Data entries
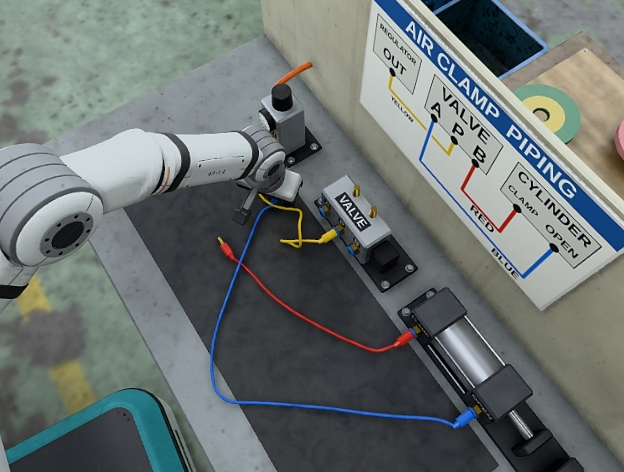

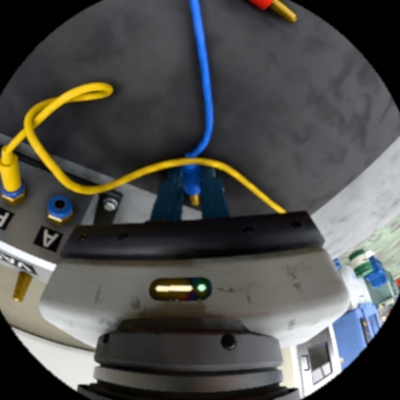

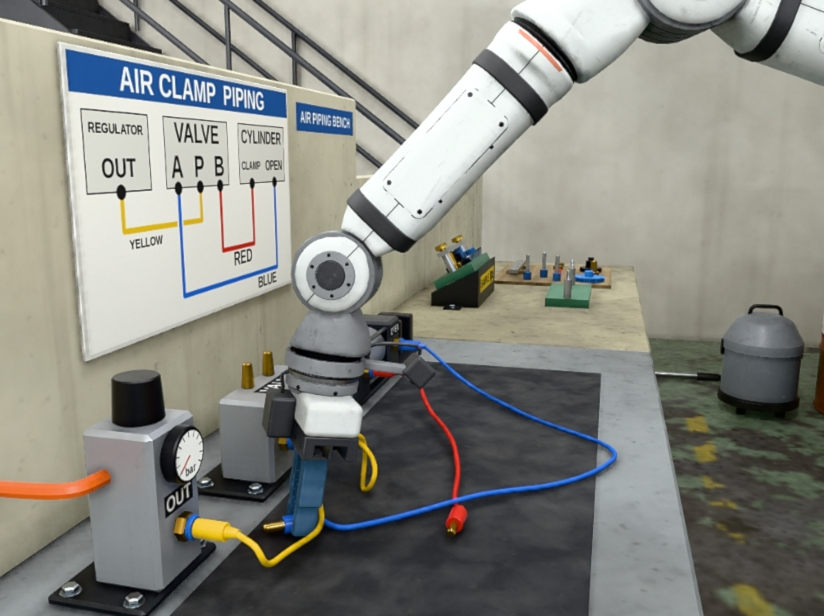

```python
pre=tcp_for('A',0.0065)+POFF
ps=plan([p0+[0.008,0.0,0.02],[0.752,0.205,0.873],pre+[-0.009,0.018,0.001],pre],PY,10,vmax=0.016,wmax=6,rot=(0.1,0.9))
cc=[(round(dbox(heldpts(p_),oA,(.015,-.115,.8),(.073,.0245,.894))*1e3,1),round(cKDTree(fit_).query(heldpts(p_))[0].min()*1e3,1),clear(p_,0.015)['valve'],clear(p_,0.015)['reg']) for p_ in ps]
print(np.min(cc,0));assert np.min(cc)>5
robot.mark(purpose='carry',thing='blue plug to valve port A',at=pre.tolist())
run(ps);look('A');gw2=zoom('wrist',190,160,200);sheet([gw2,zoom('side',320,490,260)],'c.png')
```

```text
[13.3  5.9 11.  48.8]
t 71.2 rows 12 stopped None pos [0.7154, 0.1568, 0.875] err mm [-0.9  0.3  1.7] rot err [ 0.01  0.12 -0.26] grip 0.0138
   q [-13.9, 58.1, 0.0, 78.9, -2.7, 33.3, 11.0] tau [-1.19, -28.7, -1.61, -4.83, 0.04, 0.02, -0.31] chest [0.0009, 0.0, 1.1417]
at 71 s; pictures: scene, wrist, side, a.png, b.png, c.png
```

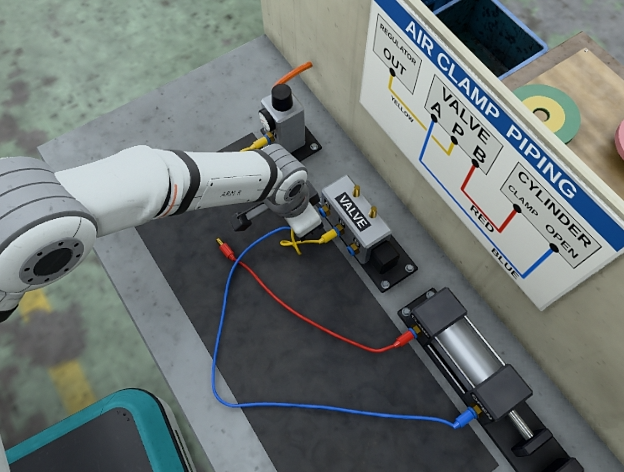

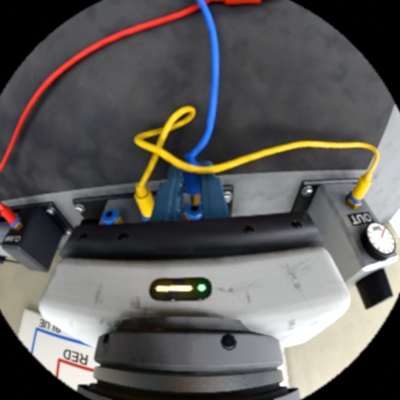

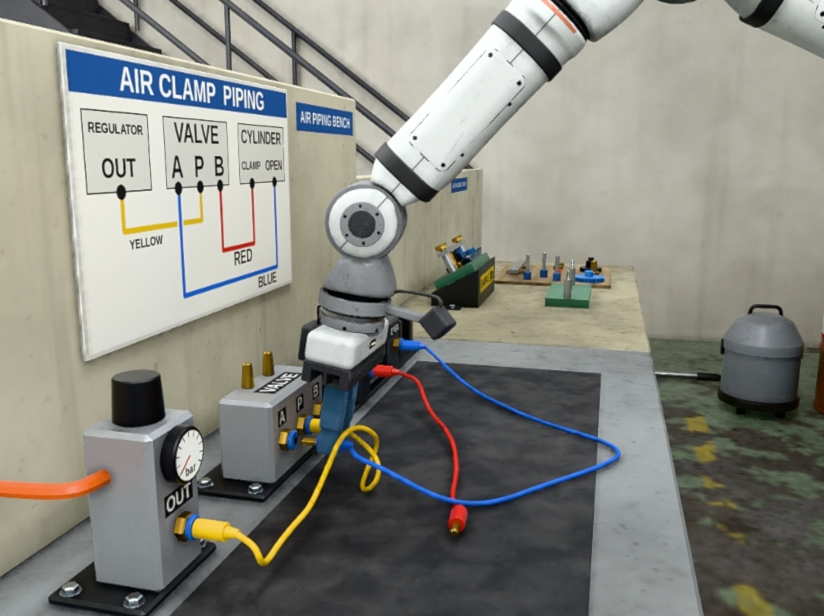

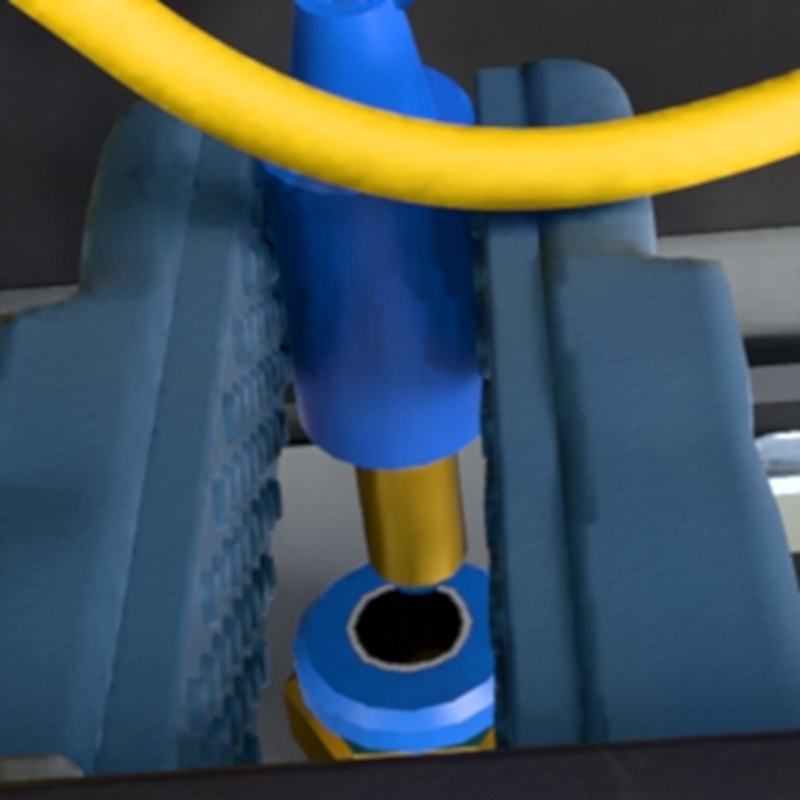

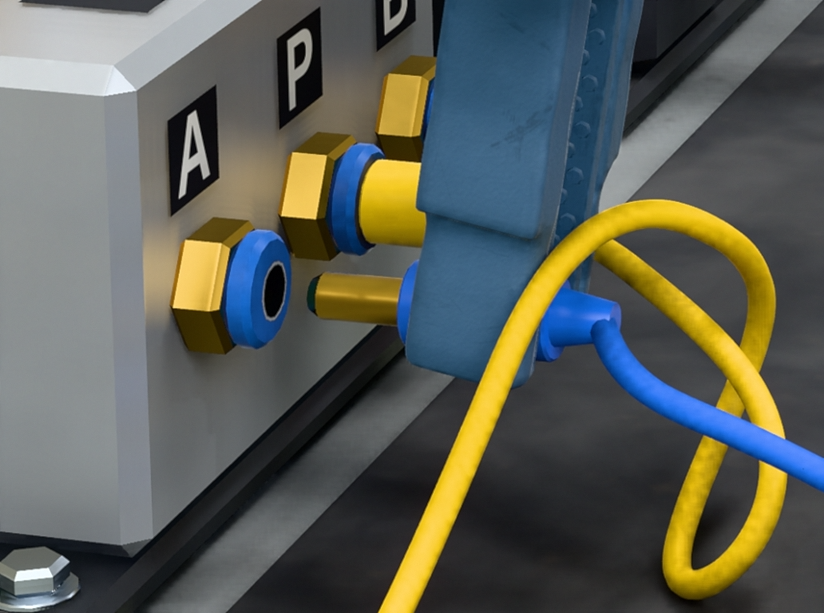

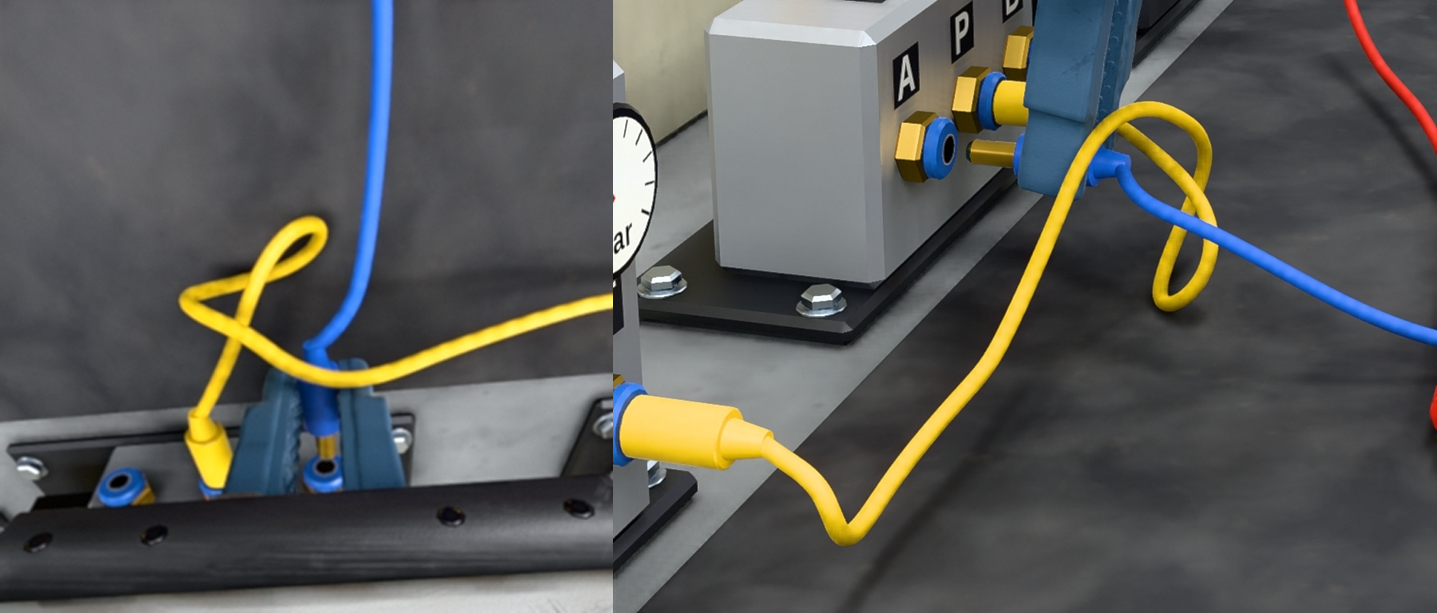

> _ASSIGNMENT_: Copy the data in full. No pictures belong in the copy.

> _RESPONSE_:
```python
pre=tcp_for('A',0.0065)+POFF
ps=plan([p0+[0.008,0.0,0.02],[0.752,0.205,0.873],pre+[-0.009,0.018,0.001],pre],PY,10,vmax=0.016,wmax=6,rot=(0.1,0.9))
cc=[(round(dbox(heldpts(p_),oA,(.015,-.115,.8),(.073,.0245,.894))*1e3,1),round(cKDTree(fit_).query(heldpts(p_))[0].min()*1e3,1),clear(p_,0.015)['valve'],clear(p_,0.015)['reg']) for p_ in ps]
print(np.min(cc,0));assert np.min(cc)>5
robot.mark(purpose='carry',thing='blue plug to valve port A',at=pre.tolist())
run(ps);look('A');gw2=zoom('wrist',190,160,200);sheet([gw2,zoom('side',320,490,260)],'c.png')
```

```text
[13.3  5.9 11.  48.8]
t 71.2 rows 12 stopped None pos [0.7154, 0.1568, 0.875] err mm [-0.9  0.3  1.7] rot err [ 0.01  0.12 -0.26] grip 0.0138
   q [-13.9, 58.1, 0.0, 78.9, -2.7, 33.3, 11.0] tau [-1.19, -28.7, -1.61, -4.83, 0.04, 0.02, -0.31] chest [0.0009, 0.0, 1.1417]
at 71 s; pictures: scene, wrist, side, a.png, b.png, c.png
```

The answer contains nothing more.